Adoption rates have grown since the Fed study, Moeller says, noting the data are based on survey responses from fall 2009.

“You’re really looking at early-adopter stats,” Moeller says.

The survey included more than 2,100 consumers.

The study, which primarily focused on how consumers use debit, credit and prepaid cards as well as cash and checks for payments, found that 10.1% of consumers had set up mobile banking by downloading an application, signing up for text-message alerts from their bank or logging on to a bank’s website using a mobile Web browser. The survey found that 8.9% of consumers actually used mobile-banking services.

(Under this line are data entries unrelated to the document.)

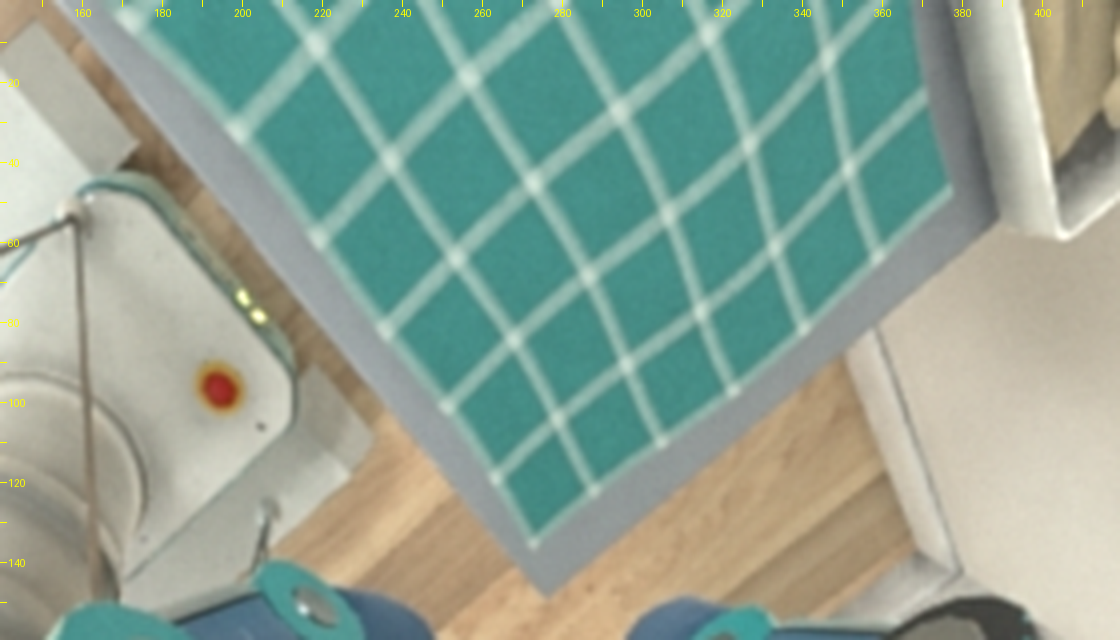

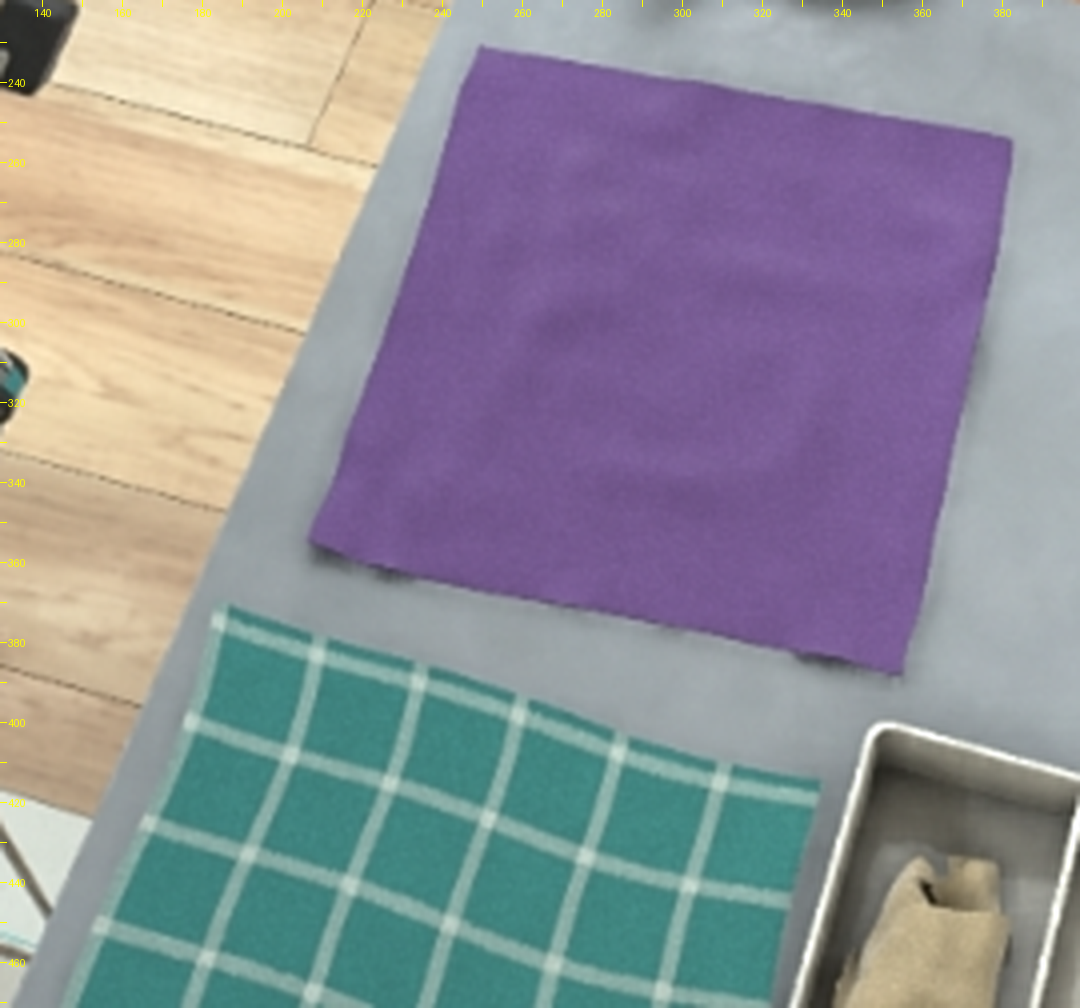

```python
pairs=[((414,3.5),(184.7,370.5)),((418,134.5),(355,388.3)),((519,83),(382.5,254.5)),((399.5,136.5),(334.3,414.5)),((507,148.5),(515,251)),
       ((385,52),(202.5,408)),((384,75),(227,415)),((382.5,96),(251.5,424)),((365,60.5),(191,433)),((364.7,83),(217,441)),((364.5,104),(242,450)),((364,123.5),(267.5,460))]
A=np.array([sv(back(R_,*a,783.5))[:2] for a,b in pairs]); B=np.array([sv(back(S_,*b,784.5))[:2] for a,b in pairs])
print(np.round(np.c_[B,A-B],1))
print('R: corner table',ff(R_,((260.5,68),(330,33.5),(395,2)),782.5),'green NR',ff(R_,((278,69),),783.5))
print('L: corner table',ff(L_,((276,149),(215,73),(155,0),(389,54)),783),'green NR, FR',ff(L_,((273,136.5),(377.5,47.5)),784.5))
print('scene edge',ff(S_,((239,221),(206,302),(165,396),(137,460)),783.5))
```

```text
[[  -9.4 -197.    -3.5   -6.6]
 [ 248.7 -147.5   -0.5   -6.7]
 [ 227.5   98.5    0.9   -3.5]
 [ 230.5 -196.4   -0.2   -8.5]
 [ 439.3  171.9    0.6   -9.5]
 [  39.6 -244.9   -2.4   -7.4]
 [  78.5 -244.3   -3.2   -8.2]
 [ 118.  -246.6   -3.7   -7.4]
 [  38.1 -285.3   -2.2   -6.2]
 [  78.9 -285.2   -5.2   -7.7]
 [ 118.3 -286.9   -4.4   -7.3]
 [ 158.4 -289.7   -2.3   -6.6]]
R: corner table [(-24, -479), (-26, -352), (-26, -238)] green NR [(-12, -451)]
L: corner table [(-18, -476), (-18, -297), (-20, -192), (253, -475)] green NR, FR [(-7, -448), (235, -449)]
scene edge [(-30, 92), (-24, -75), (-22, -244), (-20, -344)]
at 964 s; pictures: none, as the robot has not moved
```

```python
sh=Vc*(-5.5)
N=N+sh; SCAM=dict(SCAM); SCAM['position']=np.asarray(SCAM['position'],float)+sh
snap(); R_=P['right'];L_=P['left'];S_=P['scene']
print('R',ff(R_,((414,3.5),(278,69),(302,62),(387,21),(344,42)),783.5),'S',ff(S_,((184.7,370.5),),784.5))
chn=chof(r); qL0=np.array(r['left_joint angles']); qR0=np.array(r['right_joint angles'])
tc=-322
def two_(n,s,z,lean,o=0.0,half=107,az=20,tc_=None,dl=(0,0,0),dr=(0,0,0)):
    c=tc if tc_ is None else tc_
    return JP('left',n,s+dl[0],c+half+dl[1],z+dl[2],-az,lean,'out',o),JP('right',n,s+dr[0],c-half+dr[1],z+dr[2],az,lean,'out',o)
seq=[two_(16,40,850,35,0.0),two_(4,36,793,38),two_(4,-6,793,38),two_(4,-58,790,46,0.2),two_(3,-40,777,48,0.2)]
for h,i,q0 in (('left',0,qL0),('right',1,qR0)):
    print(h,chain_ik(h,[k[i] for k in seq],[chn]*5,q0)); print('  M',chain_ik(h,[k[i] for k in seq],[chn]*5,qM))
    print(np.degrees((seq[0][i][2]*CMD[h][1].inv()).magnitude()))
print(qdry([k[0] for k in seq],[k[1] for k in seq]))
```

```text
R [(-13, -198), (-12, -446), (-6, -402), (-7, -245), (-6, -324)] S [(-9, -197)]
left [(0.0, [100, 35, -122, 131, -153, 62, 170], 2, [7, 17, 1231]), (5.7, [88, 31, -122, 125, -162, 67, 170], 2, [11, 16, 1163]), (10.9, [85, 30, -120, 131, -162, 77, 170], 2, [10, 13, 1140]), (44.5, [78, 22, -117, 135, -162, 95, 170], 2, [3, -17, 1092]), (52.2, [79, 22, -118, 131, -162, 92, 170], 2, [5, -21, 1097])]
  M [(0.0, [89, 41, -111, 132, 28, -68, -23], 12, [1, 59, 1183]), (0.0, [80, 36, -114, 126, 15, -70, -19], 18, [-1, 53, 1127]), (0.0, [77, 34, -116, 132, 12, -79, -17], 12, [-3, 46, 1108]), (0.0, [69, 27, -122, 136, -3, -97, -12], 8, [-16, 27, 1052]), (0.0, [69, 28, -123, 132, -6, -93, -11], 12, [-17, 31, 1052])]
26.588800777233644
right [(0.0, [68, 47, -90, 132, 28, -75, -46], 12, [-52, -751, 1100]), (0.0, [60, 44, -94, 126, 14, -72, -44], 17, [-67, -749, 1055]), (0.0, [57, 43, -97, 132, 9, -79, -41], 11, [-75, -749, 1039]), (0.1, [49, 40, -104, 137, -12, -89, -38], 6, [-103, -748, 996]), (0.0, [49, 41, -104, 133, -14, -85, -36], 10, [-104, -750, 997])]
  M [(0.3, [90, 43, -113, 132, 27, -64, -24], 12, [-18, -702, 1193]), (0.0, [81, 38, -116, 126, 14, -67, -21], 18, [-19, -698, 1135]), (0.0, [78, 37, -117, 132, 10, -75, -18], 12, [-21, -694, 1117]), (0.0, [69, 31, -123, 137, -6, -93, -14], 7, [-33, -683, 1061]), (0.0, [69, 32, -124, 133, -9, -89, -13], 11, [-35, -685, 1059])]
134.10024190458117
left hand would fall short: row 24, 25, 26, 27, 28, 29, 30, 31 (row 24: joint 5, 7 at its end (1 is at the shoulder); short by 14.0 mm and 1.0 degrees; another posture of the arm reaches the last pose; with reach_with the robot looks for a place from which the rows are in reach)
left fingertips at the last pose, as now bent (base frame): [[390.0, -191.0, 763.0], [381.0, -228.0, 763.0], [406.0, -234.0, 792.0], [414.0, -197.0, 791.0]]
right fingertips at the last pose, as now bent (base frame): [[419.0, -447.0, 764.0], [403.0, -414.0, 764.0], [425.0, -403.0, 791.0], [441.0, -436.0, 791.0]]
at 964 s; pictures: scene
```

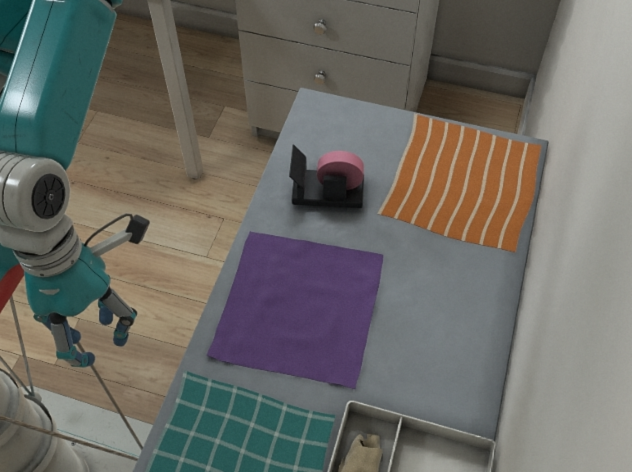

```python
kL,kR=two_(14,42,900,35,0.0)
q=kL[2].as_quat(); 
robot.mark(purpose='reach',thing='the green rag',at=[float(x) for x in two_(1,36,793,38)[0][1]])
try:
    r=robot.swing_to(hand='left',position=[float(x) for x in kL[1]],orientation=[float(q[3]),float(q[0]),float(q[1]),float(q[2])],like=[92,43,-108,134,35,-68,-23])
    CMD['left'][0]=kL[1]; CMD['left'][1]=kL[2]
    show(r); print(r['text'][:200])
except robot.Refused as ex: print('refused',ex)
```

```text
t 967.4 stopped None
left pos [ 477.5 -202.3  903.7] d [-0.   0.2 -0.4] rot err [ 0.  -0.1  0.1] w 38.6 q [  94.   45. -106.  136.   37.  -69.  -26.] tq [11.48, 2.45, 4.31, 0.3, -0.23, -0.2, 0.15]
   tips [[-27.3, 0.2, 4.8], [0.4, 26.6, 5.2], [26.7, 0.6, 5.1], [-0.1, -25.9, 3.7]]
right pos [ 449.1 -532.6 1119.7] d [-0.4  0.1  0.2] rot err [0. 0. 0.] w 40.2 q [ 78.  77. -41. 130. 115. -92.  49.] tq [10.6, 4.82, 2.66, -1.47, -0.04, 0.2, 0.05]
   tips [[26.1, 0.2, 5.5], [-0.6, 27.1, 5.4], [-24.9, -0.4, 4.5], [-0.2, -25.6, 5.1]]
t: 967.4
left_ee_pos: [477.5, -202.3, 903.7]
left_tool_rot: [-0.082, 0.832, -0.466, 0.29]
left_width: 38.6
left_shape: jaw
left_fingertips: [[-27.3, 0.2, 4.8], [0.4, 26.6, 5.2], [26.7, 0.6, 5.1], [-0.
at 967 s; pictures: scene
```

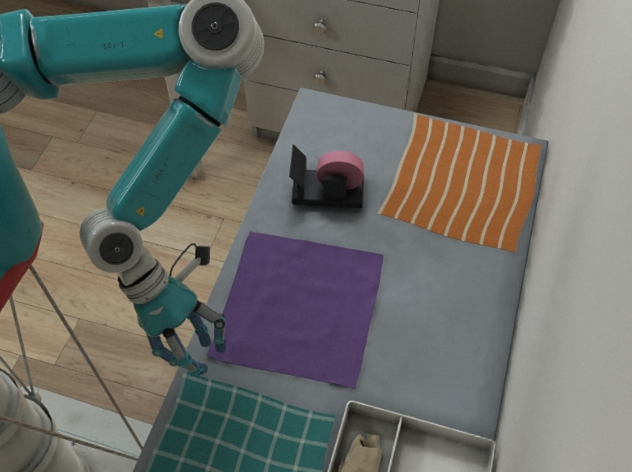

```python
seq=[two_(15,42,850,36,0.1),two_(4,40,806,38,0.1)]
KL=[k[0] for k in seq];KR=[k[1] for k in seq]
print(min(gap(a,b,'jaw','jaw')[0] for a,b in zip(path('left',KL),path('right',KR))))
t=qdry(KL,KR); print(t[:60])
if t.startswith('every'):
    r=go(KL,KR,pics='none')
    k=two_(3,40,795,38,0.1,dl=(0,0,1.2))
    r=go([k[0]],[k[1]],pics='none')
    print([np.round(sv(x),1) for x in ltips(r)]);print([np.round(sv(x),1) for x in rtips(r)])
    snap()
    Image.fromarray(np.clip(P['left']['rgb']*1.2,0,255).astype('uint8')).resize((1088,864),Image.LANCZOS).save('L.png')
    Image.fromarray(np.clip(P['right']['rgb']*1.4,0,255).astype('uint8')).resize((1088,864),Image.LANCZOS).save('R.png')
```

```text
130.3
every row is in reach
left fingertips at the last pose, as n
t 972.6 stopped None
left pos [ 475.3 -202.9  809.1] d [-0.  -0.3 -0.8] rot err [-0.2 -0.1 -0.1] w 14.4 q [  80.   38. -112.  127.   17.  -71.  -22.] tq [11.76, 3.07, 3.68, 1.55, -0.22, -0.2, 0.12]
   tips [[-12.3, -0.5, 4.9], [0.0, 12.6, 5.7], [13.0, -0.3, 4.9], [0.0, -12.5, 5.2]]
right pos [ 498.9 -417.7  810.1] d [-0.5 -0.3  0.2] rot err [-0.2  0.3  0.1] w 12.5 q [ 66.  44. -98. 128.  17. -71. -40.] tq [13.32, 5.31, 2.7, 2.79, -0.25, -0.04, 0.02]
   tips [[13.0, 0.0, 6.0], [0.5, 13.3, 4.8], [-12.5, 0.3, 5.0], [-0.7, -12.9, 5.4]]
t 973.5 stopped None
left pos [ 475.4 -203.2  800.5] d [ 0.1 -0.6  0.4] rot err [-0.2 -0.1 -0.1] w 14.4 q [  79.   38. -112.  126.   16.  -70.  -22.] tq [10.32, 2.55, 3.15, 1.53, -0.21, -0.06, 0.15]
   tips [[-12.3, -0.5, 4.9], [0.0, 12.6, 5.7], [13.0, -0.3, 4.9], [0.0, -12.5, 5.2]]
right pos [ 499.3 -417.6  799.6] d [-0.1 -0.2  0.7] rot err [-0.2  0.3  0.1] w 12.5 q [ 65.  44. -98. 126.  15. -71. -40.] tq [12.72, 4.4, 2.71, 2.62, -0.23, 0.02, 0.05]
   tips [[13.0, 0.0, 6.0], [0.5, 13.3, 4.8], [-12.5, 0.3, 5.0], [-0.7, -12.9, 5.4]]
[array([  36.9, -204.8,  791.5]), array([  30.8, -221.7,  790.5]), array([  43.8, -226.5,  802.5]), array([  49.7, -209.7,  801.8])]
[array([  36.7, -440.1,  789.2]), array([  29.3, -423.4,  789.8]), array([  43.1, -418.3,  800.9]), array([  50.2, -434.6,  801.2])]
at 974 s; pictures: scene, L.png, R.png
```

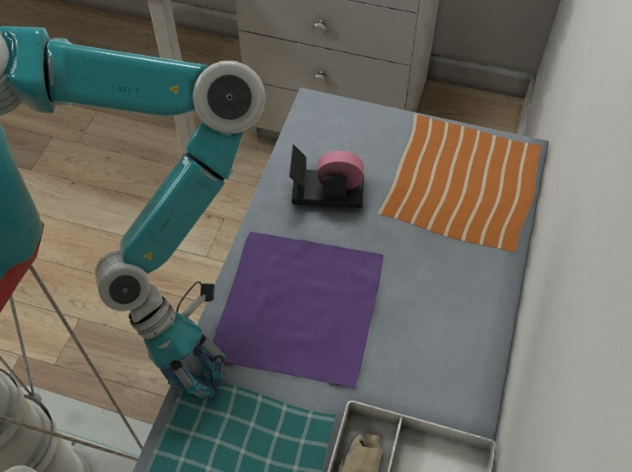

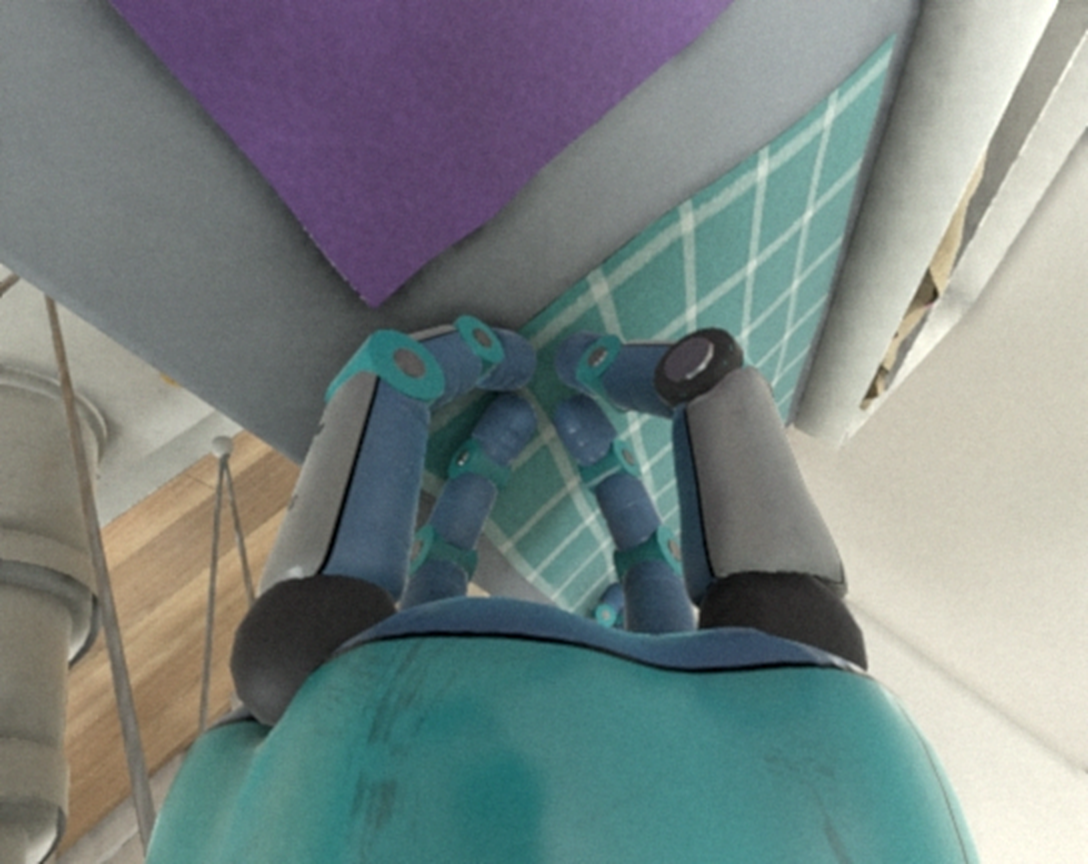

By comparison, 65.7% of respondents had online banking in 2009, and about 49% had set up online banking bill-payment.

“The process of logging on to online banking via a cell phone is often more difficult than it is on a computer,” the Fed said in its report.

Over time, mobile phones are likely to become a preferred tool to access banking services for consumers as financial institutions add more features to their applications, including check deposit and bill-payment functions, Moeller says.

“We used to figure the adoption goals in terms of a percentage of [banks’] online-banking users, but moving forward I really see we’re going to have to change that metric,” Moeller says. “I foresee that mobile banking will quickly become the primary self-service channel.”

“You don’t want to go back to your laptop in order to do your banking,” Moeller adds.

About 200 bank and credit-union clients use Mshift’s mobile-banking software, Moeller says.

Only a few banks offered mobile check-deposit services, but vendors say they have dozens of clients who have signed agreements to offer the service and are going through the installation process.

Mitek Systems Inc., which licenses the imaging technology that most banks and software vendors use in their mobile check services, said last week that it and its partners had signed 26 new agreements with financial institutions and other customers for the technology (see story).